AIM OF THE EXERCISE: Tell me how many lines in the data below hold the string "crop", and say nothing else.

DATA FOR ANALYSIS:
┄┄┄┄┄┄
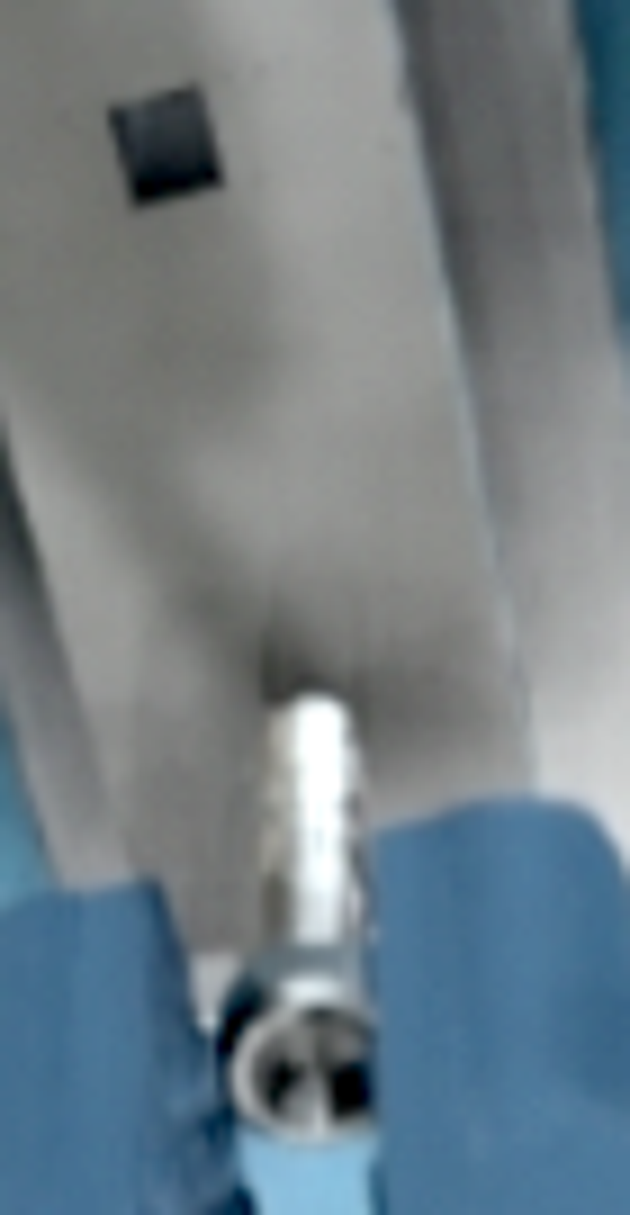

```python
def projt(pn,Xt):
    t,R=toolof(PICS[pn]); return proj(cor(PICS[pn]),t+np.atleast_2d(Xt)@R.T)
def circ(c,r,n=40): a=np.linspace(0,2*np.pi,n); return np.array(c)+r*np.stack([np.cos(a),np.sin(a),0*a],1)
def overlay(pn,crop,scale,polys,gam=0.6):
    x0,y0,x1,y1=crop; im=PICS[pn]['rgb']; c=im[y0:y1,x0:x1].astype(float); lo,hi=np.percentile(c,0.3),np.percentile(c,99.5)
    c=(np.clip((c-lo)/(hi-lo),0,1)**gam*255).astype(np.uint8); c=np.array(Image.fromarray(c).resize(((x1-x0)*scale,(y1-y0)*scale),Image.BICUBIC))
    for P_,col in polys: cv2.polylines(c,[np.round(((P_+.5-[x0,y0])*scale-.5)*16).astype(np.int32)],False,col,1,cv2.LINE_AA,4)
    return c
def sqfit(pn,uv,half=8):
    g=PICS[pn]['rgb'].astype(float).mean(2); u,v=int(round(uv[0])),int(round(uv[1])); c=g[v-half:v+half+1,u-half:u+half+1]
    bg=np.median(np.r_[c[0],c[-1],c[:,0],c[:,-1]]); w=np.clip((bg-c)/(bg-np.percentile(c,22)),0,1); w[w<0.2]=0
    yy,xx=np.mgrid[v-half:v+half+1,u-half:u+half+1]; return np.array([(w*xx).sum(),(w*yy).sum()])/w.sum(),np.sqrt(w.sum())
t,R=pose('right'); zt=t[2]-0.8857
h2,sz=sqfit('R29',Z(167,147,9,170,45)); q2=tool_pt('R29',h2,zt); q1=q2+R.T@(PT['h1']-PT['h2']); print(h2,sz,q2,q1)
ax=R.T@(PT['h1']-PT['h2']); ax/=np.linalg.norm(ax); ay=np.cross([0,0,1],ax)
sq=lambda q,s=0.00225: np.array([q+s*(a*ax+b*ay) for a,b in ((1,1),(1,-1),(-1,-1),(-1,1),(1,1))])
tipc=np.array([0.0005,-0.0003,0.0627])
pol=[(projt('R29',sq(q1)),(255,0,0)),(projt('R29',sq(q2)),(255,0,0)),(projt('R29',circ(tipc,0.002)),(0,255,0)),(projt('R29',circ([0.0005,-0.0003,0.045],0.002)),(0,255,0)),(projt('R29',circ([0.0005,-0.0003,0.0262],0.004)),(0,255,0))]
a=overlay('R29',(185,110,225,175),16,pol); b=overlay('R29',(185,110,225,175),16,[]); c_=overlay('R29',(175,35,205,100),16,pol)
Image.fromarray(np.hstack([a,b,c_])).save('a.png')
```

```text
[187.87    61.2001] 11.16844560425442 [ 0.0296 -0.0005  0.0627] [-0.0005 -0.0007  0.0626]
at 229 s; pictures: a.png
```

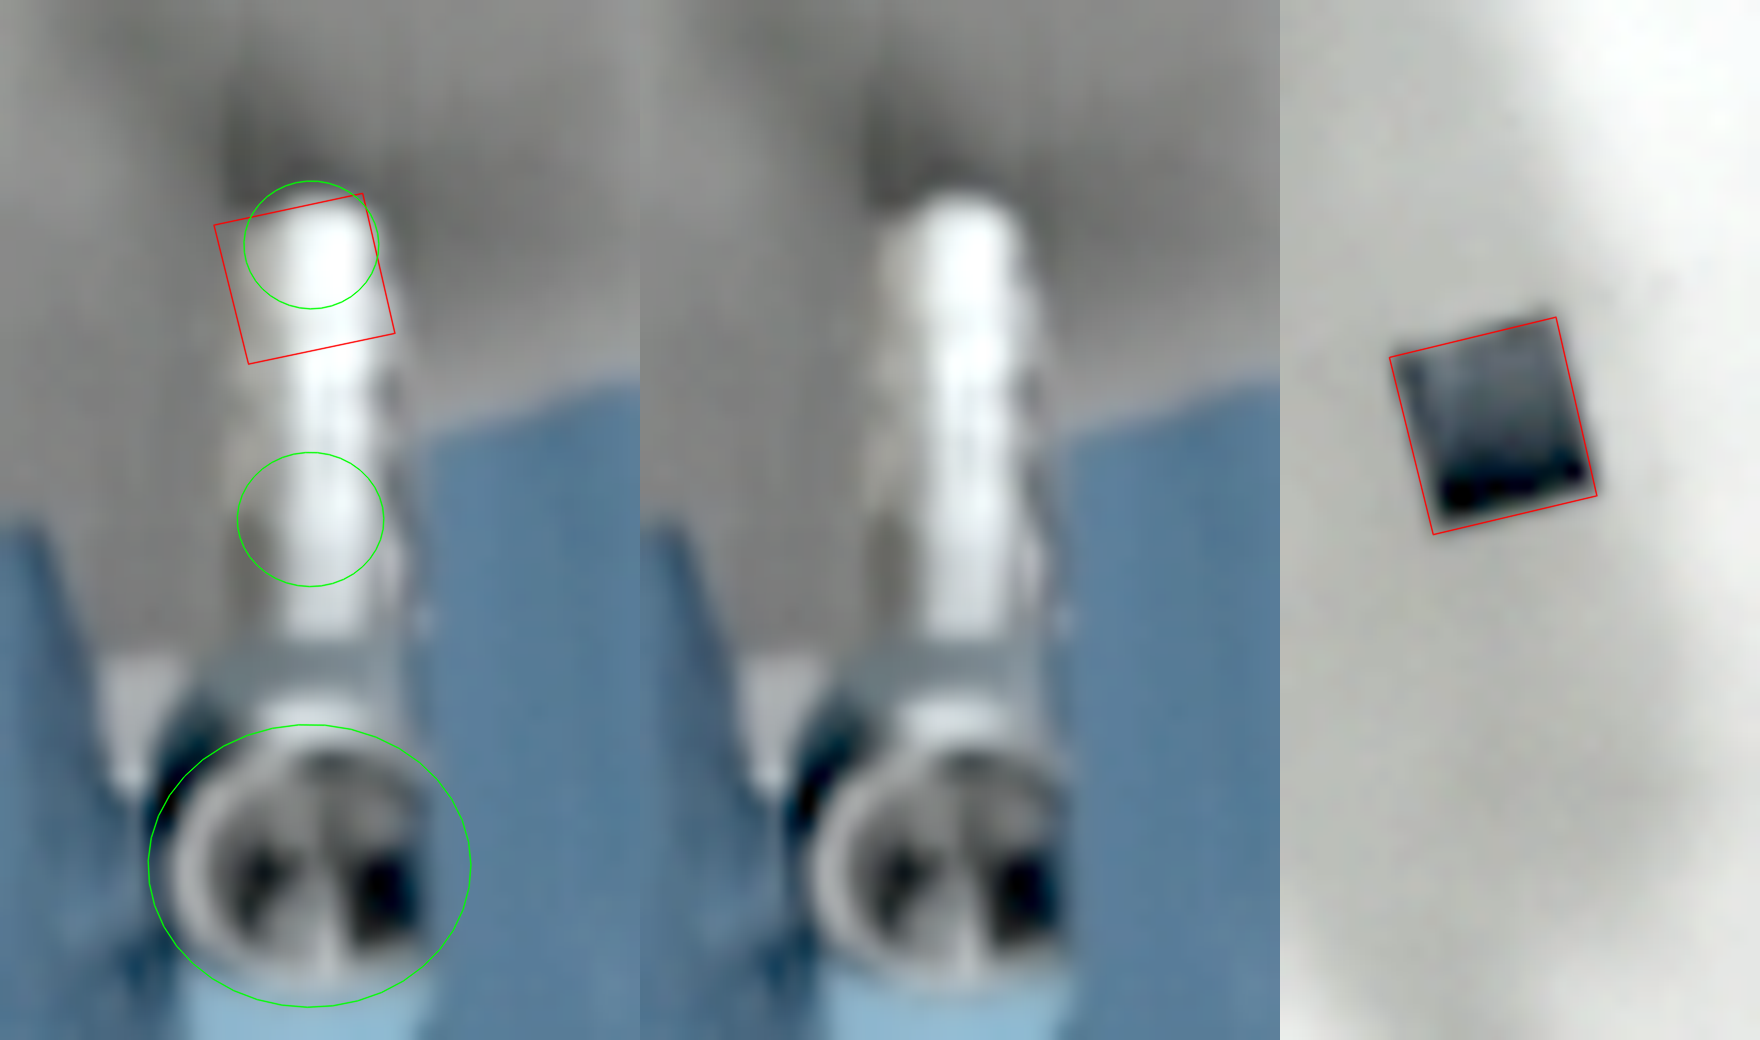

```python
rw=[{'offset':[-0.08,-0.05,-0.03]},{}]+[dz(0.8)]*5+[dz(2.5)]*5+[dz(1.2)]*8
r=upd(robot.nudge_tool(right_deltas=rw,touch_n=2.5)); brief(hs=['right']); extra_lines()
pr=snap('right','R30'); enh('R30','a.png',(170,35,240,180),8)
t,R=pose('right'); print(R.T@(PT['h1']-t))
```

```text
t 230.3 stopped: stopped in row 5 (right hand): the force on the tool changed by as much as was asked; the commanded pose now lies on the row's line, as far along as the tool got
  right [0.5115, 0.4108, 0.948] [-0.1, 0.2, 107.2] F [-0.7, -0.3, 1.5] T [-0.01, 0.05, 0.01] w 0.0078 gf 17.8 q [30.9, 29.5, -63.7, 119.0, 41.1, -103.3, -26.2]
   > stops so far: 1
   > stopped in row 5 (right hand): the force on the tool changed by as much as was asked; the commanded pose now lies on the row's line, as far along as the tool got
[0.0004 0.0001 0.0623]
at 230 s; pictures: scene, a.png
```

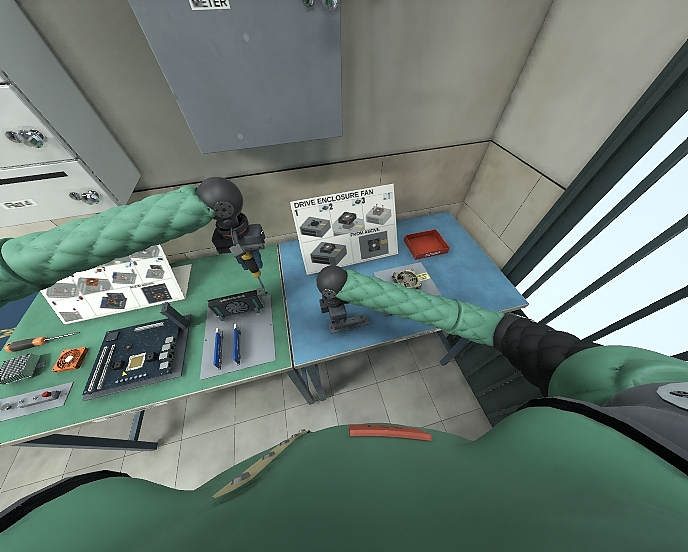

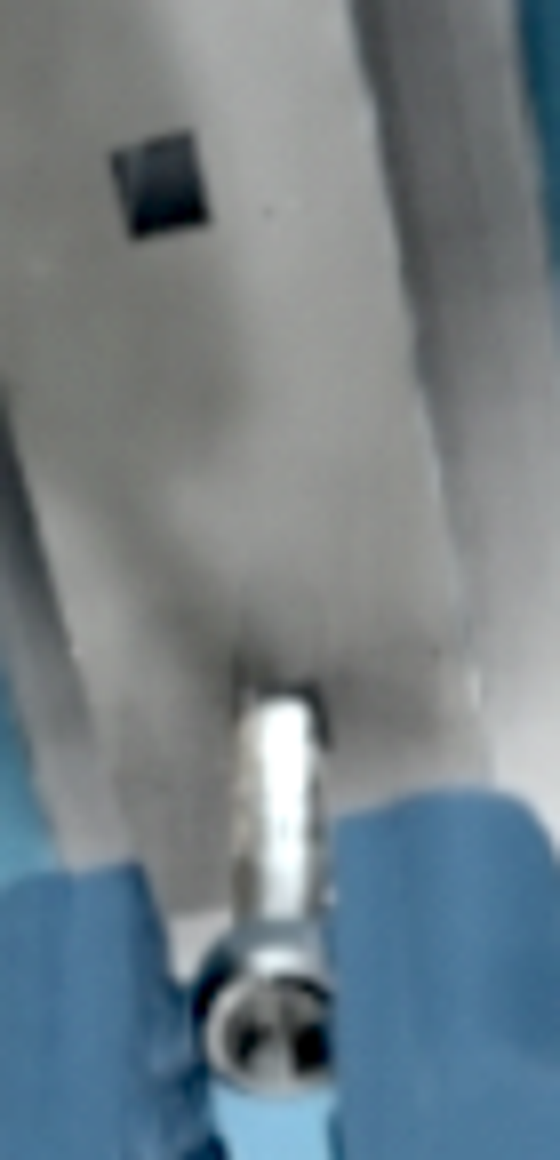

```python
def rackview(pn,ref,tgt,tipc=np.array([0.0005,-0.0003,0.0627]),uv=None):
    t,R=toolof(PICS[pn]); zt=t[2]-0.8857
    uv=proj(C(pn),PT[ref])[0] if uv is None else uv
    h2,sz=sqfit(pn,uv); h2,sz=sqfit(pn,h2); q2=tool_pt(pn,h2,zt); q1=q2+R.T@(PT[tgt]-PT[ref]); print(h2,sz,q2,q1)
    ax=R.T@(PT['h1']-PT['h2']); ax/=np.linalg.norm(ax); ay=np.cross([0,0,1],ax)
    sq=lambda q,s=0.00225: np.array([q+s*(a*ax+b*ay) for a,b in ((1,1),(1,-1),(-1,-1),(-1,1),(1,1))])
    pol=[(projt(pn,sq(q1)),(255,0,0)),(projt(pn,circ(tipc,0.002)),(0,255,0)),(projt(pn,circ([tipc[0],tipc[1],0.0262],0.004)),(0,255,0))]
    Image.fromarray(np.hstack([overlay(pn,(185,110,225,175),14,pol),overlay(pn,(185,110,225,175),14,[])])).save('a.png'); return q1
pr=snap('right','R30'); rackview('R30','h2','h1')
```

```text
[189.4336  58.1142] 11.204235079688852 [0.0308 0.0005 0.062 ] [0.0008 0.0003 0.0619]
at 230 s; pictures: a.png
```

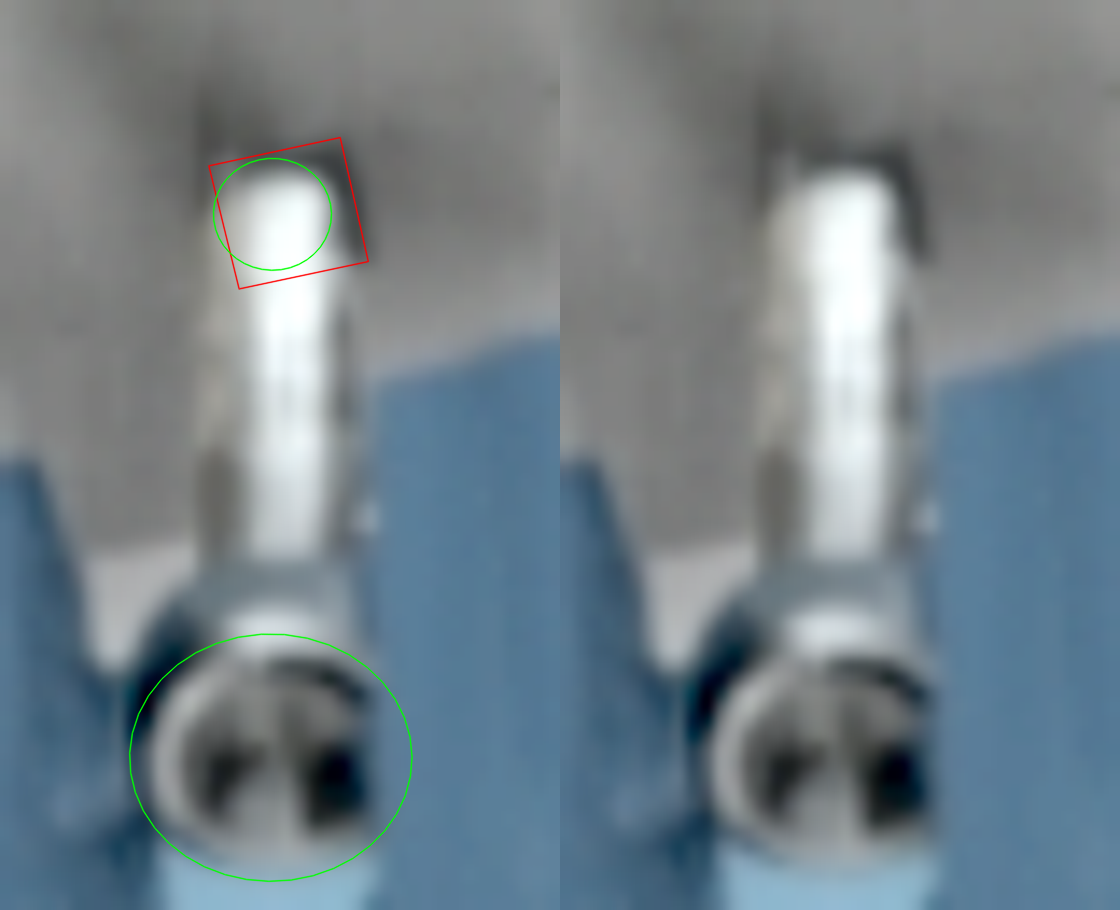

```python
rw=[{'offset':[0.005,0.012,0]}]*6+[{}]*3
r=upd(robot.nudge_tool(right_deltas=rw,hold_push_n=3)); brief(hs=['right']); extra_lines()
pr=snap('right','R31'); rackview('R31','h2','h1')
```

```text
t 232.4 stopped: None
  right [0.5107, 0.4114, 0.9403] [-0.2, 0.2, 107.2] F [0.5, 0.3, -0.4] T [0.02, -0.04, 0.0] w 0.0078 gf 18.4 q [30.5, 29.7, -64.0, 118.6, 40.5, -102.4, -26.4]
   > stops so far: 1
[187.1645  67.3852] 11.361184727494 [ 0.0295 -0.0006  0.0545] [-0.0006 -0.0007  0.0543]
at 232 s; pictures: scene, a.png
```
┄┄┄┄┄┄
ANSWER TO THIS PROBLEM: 2